Die video-urodynamische Untersuchung ermöglicht die Aufzeichnung der oben genannten Parameter der Füll- (Zystometrie) und Entleerungsphasen („Druck-Fluss“ und EMG des quergestreiften Schließmuskels der Harnröhre und der Beckenbodenmuskulatur) der Blase bei gleichzeitiger Röntgenbildgebung der oberen und unteren Harnwege. Bei der video-urodynamischen Untersuchung können im Gegensatz zur Standard-UDI eine gestörte Entspannung der glatten Muskelstrukturen des Blasenhalses (innere Detrusor-Sphinkter-Dyssynergie) und ein vesikoureteraler Reflux festgestellt werden.

Je nach Indikation werden während der UDI spezielle Tests durchgeführt: der Kaltwassertest. Der Kaltwassertest besteht aus der Messung des Detrusordrucks durch schnelles Einleiten von gekühltem destilliertem Wasser in die Blase. Bei Patienten mit einer Schädigung des oberen Motoneurons kommt es als Reaktion auf die schnelle Einführung von gekühlter Flüssigkeit zu einer starken Kontraktion des Detrusors, oft begleitet von dringender Harninkontinenz.

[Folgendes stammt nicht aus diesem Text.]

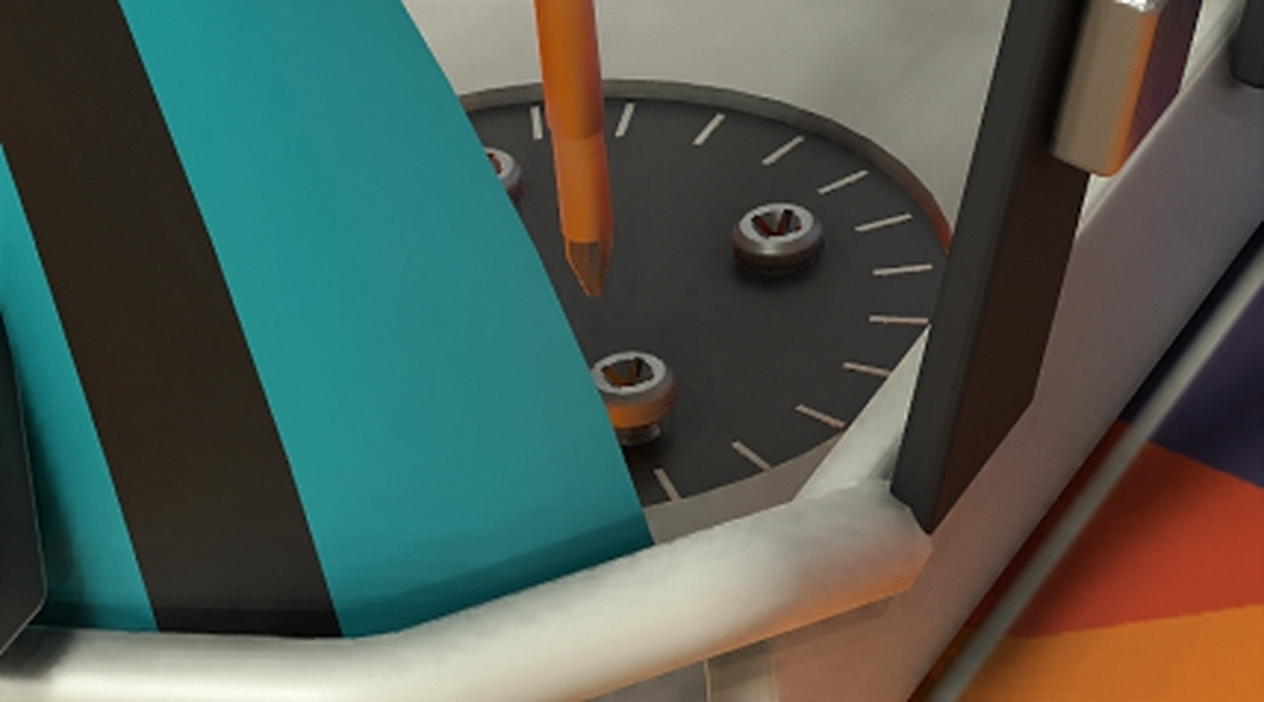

Ein positives Testergebnis weist auf eine Schädigung der unteren Rückenmarksabschnitte oder der Blasennerven hin.

So ermöglichen urodynamische Untersuchungsmethoden die Aufdeckung aller bestehenden Formen neurogener Dysfunktion der unteren Harnwege. Die Füllzystometrie ermöglicht die Beurteilung der Akkumulationsphase der Blase und die Feststellung einer Abnahme oder Zunahme der Blasenempfindlichkeit, einer Abnahme der Anpassungsfähigkeit (Compliance) des Detrusors, einer Zunahme des Blasenvolumens, einer Detrusorhyperaktivität und einer Schließmuskelakontraktilität.

„Druckfluss“ mit gleichzeitiger EMG der Beckenbodenmuskulatur hilft, die Phase der Blasenentleerung zu beurteilen und eine Abnahme oder das Fehlen der kontraktilen Aktivität des Detrusors, eine externe Detrusor-Sphinkter-Dyssynergie und eine Verletzung der ausreichenden Entspannung des quergestreiften Schließmuskels der Harnröhre zu erkennen.

Durch die videourodynamische Untersuchung können eine Dyssynergie des inneren Detrusor-Sphinkter-Muskels und eine beeinträchtigte ausreichende Entspannung des Blasenhalses diagnostiziert werden.